Settings. Exam type optimizes settings for a particular exam (e.g. heart, veins, abdomen, etc). Depth is how far into the tissue the ultrasound is imaging. Gain is signal amplification applied to the sound signal. Adjusting gain makes the entire image lighter or darker. Time gain compensation adjusts the brightness at different depths (e.g. near or far parts of the image). Focus defines the area of the image where the image is optimized. Distance calipers allow measurement of different areas within the ultrasound image. Calculations turns measurements into physiologic parameters.
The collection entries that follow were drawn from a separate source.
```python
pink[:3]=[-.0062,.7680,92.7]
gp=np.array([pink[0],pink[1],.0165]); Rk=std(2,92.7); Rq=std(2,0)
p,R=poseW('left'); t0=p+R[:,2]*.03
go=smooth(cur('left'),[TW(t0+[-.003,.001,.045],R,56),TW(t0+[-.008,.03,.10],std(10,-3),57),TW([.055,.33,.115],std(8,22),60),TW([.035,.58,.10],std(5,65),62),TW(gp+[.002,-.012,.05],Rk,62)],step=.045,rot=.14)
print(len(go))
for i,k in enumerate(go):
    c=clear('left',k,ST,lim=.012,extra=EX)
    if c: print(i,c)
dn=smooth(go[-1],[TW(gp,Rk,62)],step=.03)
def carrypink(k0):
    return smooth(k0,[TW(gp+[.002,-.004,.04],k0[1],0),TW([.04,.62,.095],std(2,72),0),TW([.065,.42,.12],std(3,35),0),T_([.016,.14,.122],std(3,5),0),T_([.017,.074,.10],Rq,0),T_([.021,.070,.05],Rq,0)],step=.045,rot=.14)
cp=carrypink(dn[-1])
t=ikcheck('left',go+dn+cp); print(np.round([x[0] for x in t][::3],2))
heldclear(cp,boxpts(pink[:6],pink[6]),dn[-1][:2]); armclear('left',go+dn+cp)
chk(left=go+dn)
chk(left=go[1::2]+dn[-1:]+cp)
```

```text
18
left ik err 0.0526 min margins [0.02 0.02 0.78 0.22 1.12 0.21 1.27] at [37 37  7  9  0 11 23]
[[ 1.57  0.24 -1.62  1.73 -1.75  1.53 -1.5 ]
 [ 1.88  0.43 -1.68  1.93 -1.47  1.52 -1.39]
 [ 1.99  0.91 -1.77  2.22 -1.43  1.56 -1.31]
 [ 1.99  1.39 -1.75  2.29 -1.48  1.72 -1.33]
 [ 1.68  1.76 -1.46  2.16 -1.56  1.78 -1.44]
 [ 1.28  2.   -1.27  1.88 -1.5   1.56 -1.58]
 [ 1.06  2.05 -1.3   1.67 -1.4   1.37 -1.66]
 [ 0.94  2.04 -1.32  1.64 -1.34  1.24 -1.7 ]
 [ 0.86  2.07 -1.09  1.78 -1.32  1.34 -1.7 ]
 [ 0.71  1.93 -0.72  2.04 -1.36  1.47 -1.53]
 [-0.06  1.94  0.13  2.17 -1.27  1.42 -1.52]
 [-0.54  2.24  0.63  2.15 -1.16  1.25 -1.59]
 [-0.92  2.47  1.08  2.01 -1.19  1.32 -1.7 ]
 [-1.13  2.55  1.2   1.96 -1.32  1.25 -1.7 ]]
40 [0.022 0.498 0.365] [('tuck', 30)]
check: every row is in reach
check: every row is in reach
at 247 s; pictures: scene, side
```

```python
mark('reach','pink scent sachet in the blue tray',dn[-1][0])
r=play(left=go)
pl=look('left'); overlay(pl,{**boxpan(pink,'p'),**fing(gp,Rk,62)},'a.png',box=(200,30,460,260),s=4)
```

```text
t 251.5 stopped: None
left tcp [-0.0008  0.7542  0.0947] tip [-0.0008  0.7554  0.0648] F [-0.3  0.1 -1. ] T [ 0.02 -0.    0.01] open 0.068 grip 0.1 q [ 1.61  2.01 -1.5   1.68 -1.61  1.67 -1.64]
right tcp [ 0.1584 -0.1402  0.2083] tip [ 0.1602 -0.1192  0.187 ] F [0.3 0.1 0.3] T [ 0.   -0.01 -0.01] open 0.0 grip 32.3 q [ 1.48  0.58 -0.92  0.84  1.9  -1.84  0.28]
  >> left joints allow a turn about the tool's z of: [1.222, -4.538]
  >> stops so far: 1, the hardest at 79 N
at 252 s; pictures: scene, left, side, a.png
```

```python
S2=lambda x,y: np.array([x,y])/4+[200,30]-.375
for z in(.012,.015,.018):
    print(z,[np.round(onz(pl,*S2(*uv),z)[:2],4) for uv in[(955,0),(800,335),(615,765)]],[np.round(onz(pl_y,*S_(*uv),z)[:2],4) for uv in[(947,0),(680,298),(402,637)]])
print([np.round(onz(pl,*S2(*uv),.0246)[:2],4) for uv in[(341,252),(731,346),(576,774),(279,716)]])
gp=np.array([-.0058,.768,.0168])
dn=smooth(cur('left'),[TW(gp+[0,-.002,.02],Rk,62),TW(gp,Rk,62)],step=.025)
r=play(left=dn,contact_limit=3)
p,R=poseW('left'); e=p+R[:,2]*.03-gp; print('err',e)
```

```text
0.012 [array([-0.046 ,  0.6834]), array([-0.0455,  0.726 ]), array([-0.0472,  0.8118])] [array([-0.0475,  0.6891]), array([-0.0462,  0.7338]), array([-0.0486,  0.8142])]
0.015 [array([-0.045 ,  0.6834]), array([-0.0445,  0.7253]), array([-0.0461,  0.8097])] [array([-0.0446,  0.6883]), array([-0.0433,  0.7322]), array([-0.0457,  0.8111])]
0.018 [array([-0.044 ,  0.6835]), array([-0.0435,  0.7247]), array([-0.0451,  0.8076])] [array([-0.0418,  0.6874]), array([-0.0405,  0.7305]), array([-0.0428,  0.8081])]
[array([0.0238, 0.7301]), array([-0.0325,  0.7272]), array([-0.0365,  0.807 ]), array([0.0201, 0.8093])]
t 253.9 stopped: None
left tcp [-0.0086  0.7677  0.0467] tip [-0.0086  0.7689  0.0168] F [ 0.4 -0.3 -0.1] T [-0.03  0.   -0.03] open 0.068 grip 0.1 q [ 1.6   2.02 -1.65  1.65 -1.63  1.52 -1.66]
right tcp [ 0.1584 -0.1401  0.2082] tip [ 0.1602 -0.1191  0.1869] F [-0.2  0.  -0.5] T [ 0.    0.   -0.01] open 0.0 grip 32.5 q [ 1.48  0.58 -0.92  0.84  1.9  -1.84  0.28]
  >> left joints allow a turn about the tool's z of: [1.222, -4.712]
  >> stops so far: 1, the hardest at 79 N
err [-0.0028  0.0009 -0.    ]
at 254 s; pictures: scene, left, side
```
Six tips to getting a better image.

One. Use plenty of gel. Sound waves bounce off of air/fluid interfaces. If there is air between the probe and the patient you cannot form an image. Pro-tip: warm up the gel before the exam.

Two. Rest your hand on the patient. The more stable you hold the probe the more stable the image will be. Grasp the probe with the thumb and first two fingers and place your hypothenar eminence against the patient.

Three. Optimize patient positioning. Many exams, such as cardiac or gallbladder, benefit from lateral decubitus positioning. Ask the patient to roll, use pillows to prop them up comfortably for the exam.

Four. Optimize settings. Start with the maximum depth, gain turned up. Once you acquire the imaging you can decrease to fine tune.

Five. Be patient. It can take a while to find the perfect positioning.

Six. Be respectful. Preserve patient modesty during the exam if possible. Wipe away excess gel when finished.